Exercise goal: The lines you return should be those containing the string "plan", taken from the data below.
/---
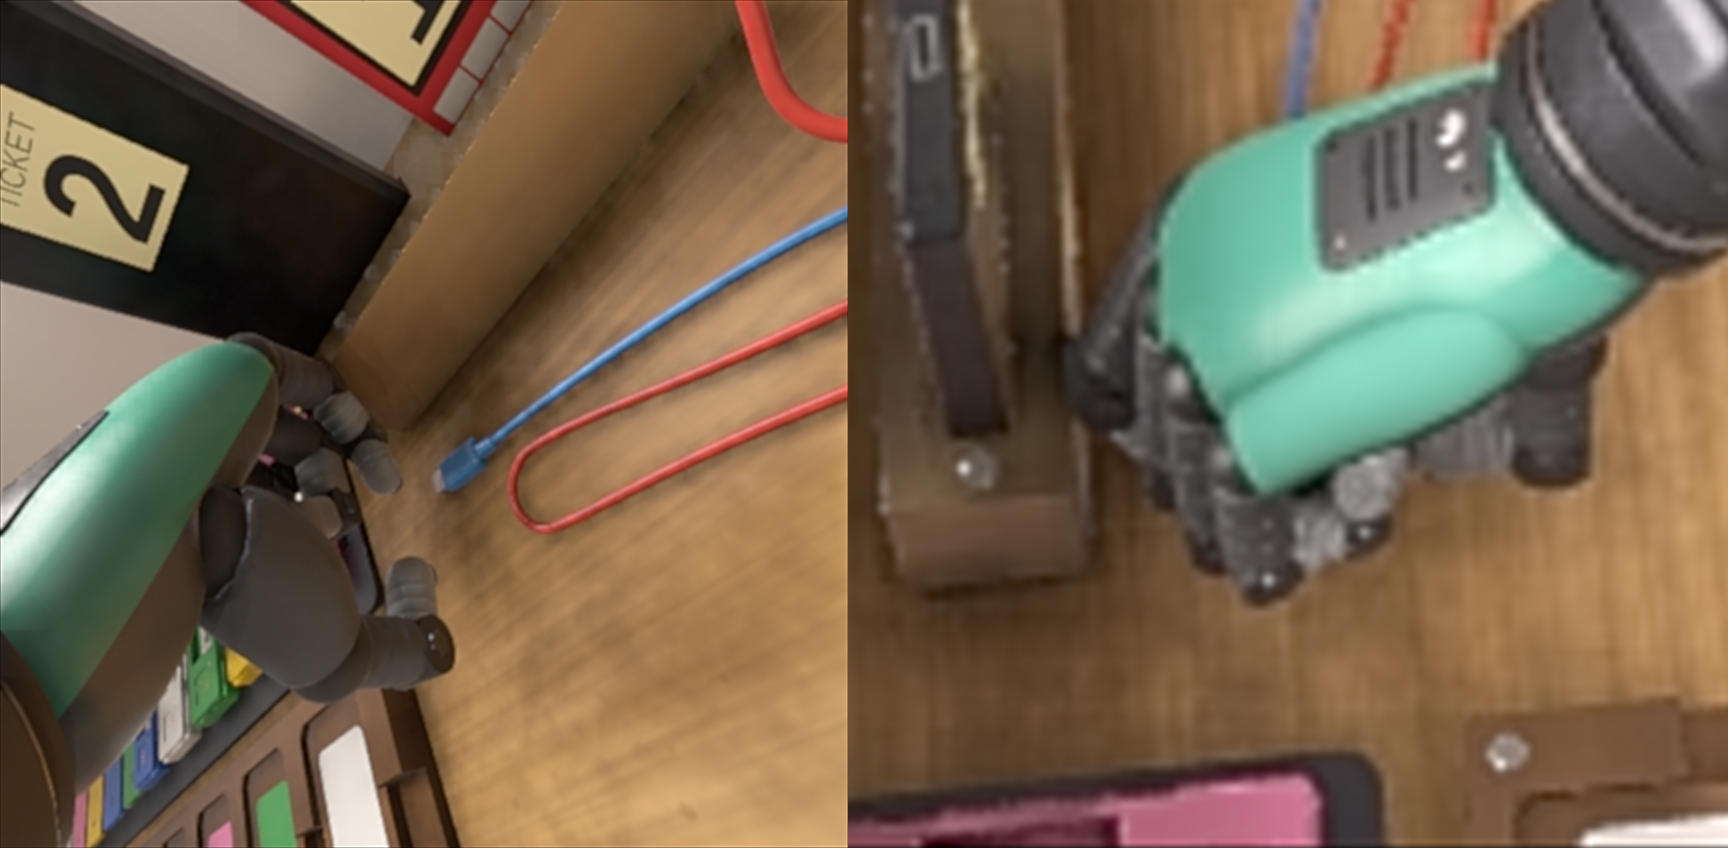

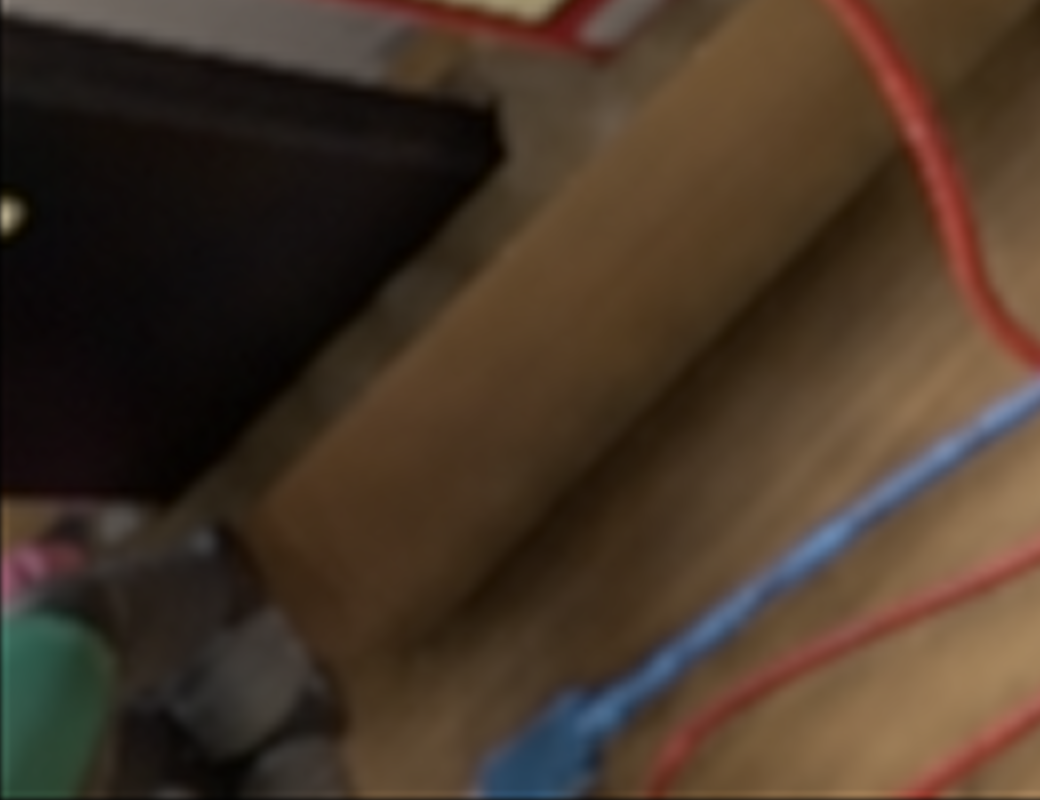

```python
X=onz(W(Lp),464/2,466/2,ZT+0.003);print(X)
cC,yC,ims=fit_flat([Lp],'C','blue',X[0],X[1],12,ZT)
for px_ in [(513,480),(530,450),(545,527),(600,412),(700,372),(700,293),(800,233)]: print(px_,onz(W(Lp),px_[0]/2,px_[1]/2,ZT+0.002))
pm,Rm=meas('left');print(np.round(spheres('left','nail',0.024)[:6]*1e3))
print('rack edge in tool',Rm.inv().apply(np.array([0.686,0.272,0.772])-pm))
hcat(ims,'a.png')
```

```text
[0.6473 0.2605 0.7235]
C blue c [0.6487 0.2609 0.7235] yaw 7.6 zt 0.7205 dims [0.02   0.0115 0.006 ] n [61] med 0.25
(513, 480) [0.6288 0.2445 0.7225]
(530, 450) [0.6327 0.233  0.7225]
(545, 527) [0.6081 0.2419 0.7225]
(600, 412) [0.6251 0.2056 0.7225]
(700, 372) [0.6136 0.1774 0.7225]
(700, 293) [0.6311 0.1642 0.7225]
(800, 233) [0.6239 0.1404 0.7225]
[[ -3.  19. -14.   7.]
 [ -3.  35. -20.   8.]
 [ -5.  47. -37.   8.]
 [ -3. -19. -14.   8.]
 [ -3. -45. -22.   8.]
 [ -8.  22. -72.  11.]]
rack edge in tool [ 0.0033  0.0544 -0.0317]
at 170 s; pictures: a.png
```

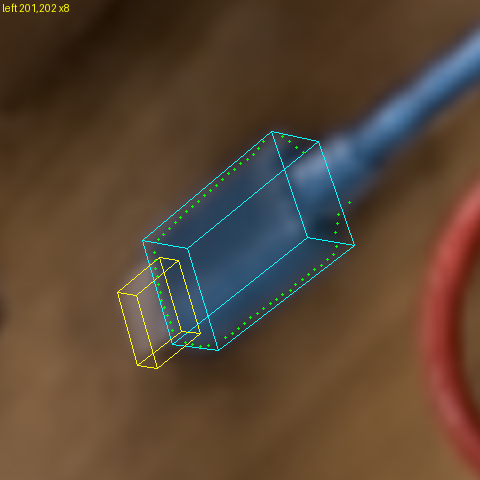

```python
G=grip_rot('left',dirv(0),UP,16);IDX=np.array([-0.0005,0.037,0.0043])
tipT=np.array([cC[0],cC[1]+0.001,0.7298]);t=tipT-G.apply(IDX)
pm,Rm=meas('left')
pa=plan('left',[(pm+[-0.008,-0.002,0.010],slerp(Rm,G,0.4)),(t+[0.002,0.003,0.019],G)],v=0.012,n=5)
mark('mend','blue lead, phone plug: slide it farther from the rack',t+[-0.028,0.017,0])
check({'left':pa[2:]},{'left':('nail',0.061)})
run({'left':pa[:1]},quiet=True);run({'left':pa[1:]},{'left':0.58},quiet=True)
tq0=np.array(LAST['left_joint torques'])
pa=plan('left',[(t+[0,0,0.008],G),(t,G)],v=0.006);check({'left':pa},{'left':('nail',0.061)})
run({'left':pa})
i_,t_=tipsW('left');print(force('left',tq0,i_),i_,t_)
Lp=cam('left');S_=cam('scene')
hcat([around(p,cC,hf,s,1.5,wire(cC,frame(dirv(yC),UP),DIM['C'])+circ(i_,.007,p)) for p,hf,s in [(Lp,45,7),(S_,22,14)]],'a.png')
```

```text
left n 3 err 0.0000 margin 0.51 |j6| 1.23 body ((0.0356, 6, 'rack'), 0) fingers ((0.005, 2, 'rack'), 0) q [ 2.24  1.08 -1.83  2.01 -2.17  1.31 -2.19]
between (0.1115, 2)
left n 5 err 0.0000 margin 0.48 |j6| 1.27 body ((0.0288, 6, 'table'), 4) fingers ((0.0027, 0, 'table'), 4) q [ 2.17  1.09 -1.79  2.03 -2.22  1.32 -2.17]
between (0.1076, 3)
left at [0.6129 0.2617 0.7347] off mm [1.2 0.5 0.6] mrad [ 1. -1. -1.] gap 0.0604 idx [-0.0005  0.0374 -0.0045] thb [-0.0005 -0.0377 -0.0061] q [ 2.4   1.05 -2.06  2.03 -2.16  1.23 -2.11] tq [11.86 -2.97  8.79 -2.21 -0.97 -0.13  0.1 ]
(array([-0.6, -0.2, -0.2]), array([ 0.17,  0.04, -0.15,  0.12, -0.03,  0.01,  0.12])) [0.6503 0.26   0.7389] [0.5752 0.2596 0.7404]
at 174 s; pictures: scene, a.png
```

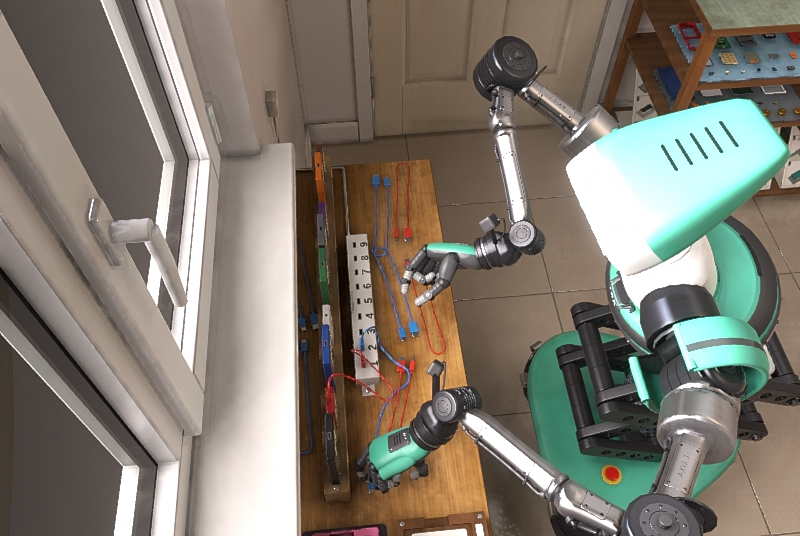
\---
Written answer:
pa=plan('left',[(pm+[-0.008,-0.002,0.010],slerp(Rm,G,0.4)),(t+[0.002,0.003,0.019],G)],v=0.012,n=5)
pa=plan('left',[(t+[0,0,0.008],G),(t,G)],v=0.006);check({'left':pa},{'left':('nail',0.061)})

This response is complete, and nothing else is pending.